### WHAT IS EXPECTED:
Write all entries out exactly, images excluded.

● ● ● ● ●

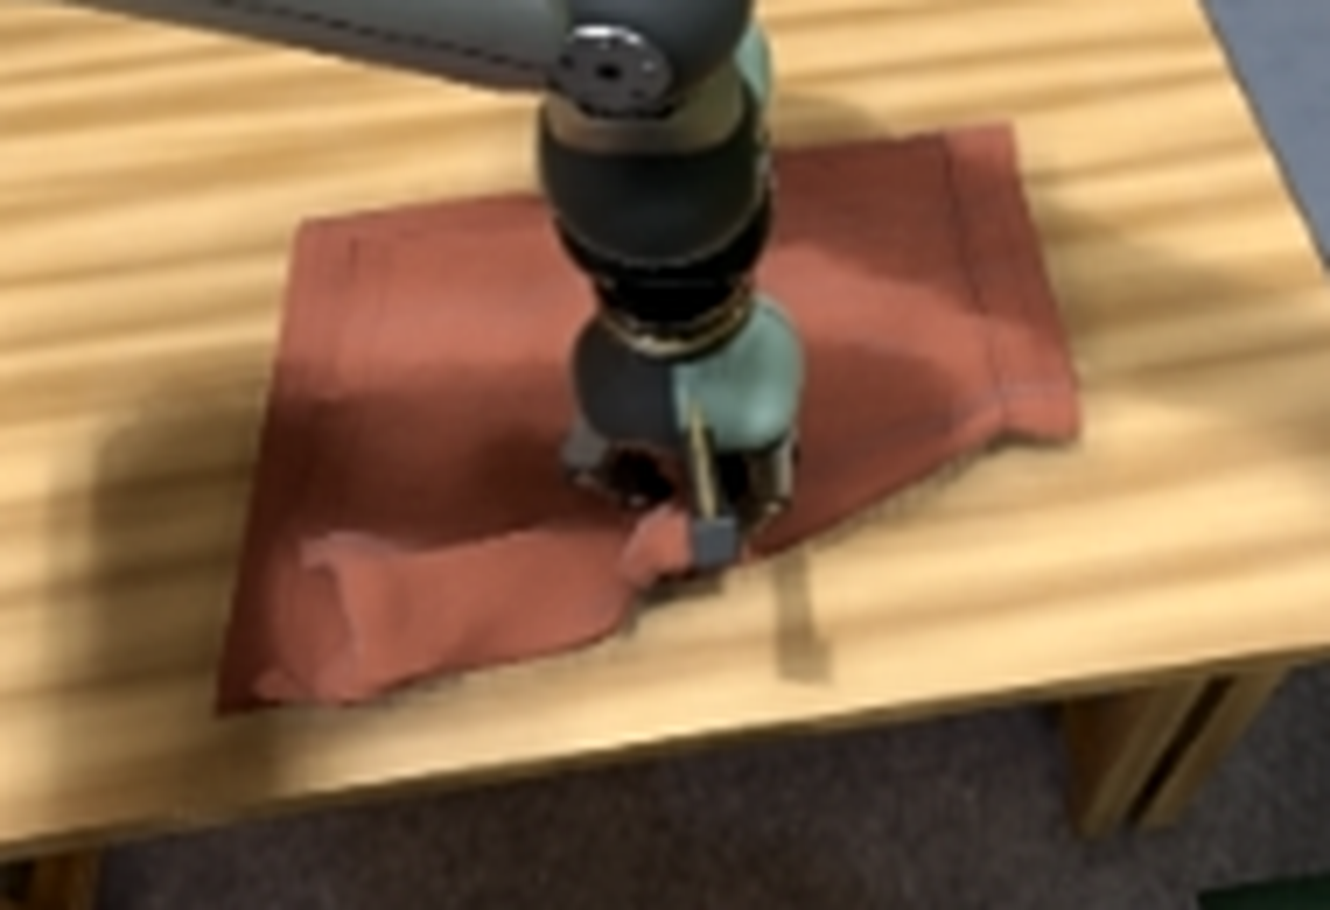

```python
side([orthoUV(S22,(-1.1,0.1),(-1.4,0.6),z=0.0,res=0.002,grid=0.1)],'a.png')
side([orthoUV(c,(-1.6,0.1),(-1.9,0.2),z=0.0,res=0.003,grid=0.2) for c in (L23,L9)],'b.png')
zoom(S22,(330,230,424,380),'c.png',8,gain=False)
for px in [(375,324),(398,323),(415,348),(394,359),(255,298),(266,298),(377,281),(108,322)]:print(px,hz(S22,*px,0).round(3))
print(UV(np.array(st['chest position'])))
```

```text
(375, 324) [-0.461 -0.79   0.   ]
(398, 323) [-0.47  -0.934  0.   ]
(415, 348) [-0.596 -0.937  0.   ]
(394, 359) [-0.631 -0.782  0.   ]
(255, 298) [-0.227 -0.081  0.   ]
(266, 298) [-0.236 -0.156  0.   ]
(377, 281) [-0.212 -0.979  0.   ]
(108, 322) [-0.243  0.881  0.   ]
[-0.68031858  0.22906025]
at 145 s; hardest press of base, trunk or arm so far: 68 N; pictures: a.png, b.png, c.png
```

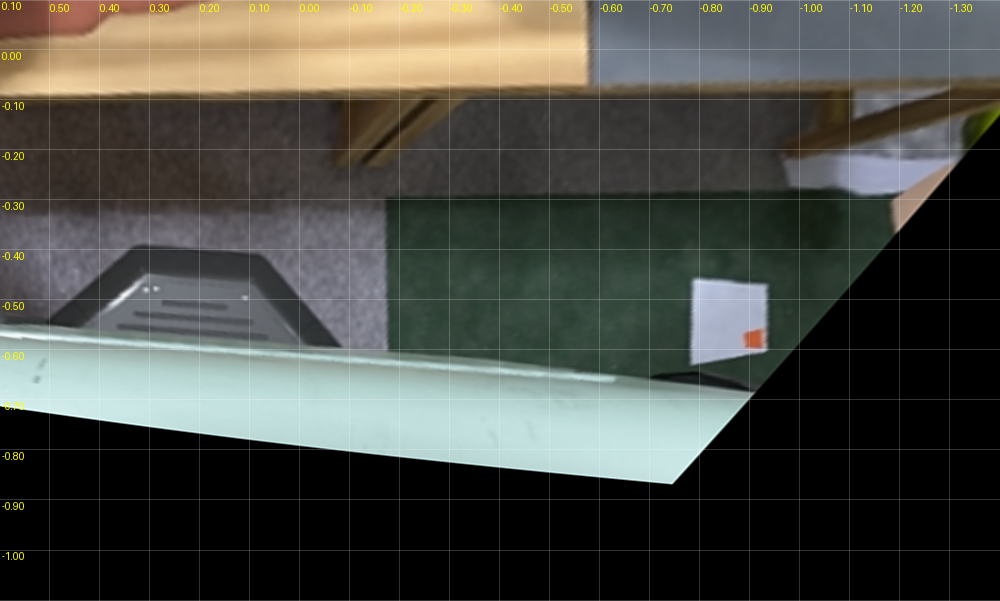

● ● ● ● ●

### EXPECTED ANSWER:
```python
side([orthoUV(S22,(-1.1,0.1),(-1.4,0.6),z=0.0,res=0.002,grid=0.1)],'a.png')
side([orthoUV(c,(-1.6,0.1),(-1.9,0.2),z=0.0,res=0.003,grid=0.2) for c in (L23,L9)],'b.png')
zoom(S22,(330,230,424,380),'c.png',8,gain=False)
for px in [(375,324),(398,323),(415,348),(394,359),(255,298),(266,298),(377,281),(108,322)]:print(px,hz(S22,*px,0).round(3))
print(UV(np.array(st['chest position'])))
```

```text
(375, 324) [-0.461 -0.79   0.   ]
(398, 323) [-0.47  -0.934  0.   ]
(415, 348) [-0.596 -0.937  0.   ]
(394, 359) [-0.631 -0.782  0.   ]
(255, 298) [-0.227 -0.081  0.   ]
(266, 298) [-0.236 -0.156  0.   ]
(377, 281) [-0.212 -0.979  0.   ]
(108, 322) [-0.243  0.881  0.   ]
[-0.68031858  0.22906025]
at 145 s; hardest press of base, trunk or arm so far: 68 N; pictures: a.png, b.png, c.png
```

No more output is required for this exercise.